また新潟藤井組もシネ・ウインドを支援するため、藤井監督とのコラボTシャツを6月末日まで販売していたそうだ。このコラボレーションについて、「Tシャツを作ることで、シネ・ウインドの会員の方々が藤井監督を知るきっかけにもなるし、藤井監督の作品の良さをより多くの人に知ってほしいという思いもありました」と明かす清野。「これからも新潟から、藤井組として藤井監督はもちろん、シネ・ウインドを応援していきたいし、定期的になにかおもしろいことができないか考えていきたいと思っています。また、監督の新作である『宇宙でいちばんあかるい屋根』も上映できるよう取り組んでいきたいです」。

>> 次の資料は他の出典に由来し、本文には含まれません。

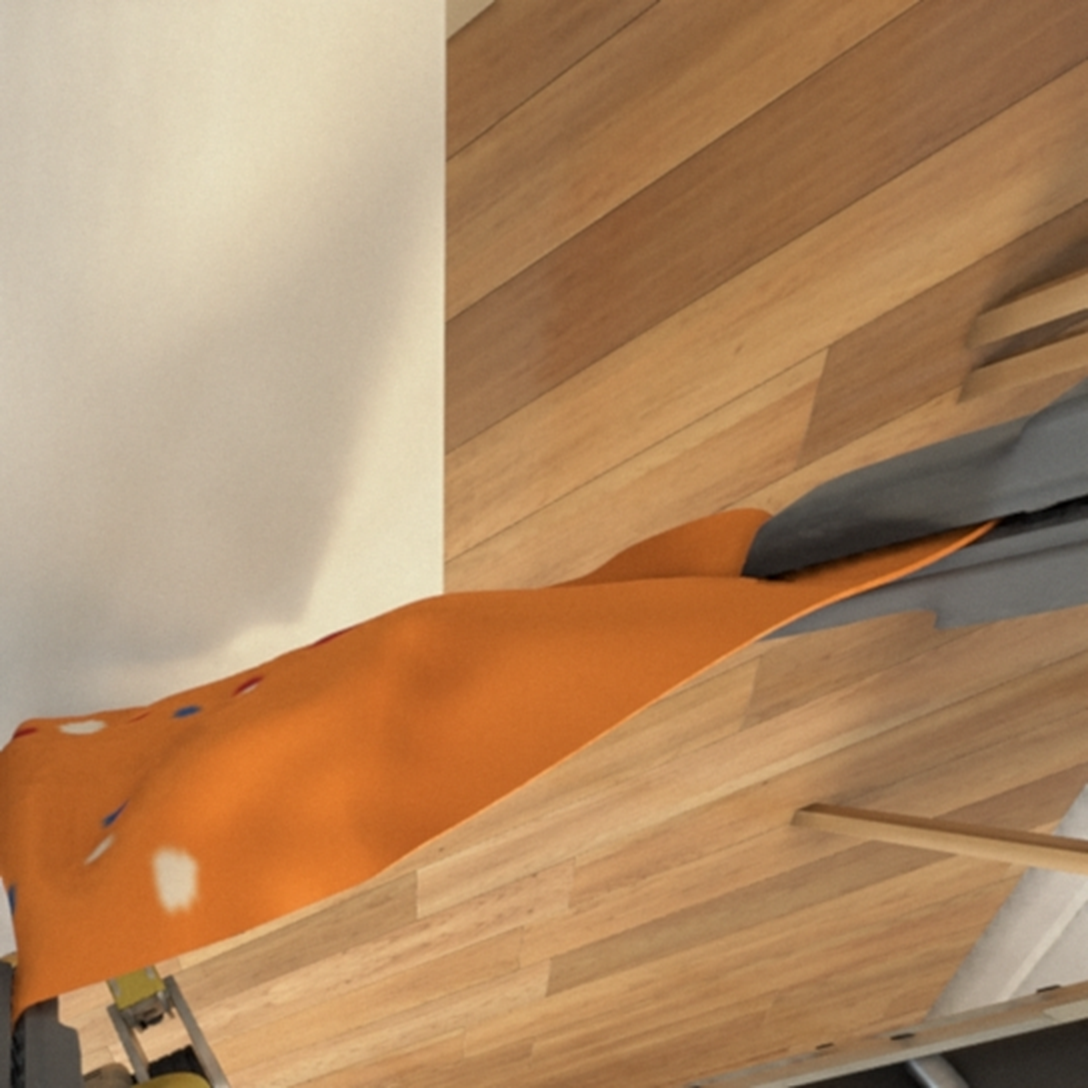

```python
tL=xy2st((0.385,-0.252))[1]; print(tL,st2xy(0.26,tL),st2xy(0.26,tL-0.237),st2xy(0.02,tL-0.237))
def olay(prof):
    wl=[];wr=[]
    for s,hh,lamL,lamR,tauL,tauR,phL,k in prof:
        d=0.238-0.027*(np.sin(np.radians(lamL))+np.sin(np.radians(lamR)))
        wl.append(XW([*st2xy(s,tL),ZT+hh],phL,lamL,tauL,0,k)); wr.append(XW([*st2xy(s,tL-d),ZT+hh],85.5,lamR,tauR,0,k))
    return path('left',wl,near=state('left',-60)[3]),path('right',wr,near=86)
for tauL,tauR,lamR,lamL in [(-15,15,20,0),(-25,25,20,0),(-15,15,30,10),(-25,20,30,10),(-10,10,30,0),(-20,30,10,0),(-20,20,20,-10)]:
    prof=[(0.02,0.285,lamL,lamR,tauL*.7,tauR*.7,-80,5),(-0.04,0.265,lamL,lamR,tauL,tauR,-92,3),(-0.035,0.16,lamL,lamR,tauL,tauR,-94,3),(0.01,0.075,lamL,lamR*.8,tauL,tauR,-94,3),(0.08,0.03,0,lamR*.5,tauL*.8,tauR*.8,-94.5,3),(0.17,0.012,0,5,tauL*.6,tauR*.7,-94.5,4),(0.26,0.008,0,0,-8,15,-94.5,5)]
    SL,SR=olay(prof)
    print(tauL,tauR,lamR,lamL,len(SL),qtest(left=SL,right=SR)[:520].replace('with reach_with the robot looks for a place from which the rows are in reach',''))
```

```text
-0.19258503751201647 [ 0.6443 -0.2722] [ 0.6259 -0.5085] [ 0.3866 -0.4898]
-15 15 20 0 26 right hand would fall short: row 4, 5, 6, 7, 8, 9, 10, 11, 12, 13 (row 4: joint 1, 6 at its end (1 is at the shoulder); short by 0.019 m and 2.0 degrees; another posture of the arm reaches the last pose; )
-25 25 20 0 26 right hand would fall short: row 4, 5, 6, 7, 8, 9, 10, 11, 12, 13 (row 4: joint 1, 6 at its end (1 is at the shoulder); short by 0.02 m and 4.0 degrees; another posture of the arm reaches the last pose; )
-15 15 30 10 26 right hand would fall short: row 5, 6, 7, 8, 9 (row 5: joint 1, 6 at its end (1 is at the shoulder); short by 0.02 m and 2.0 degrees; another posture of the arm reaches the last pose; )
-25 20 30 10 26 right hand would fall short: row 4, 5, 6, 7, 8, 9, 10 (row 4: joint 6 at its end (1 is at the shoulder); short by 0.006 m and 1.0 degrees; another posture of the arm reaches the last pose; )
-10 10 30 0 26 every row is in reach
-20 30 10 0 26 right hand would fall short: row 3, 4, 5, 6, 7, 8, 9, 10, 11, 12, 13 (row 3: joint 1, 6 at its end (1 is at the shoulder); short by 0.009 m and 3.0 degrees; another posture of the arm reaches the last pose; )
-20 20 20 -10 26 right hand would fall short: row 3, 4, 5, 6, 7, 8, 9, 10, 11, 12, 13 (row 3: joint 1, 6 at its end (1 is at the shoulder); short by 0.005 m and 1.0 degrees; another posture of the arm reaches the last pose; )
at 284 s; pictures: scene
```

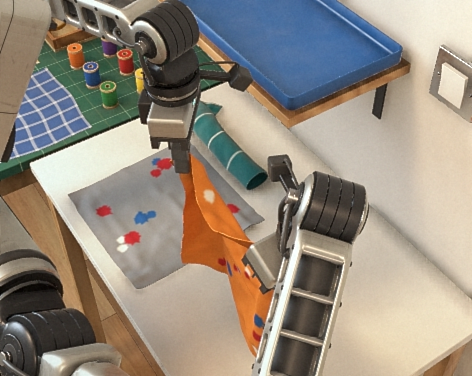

最後に井上は「まだ『観にきてください!』と力強くは言いにくい状況がつづいていますが、映画館でお客様と一緒に映画を観るという体験は、やはり何物にも代えがたい非日常の体験だと思います。もし可能であるならば映画館に足を運んでいただきたいと思いますし、映画そのものが人の心になんらかのアクションを加えてくれるものです。もし映画館に来ることが難しい状況であっても、『W座からの招待状』やWOWOWさんなどを通して映画の力に触れて、元気をもらっていただけたら嬉しいです」と、日本中の映画ファンに向けて呼びかけた。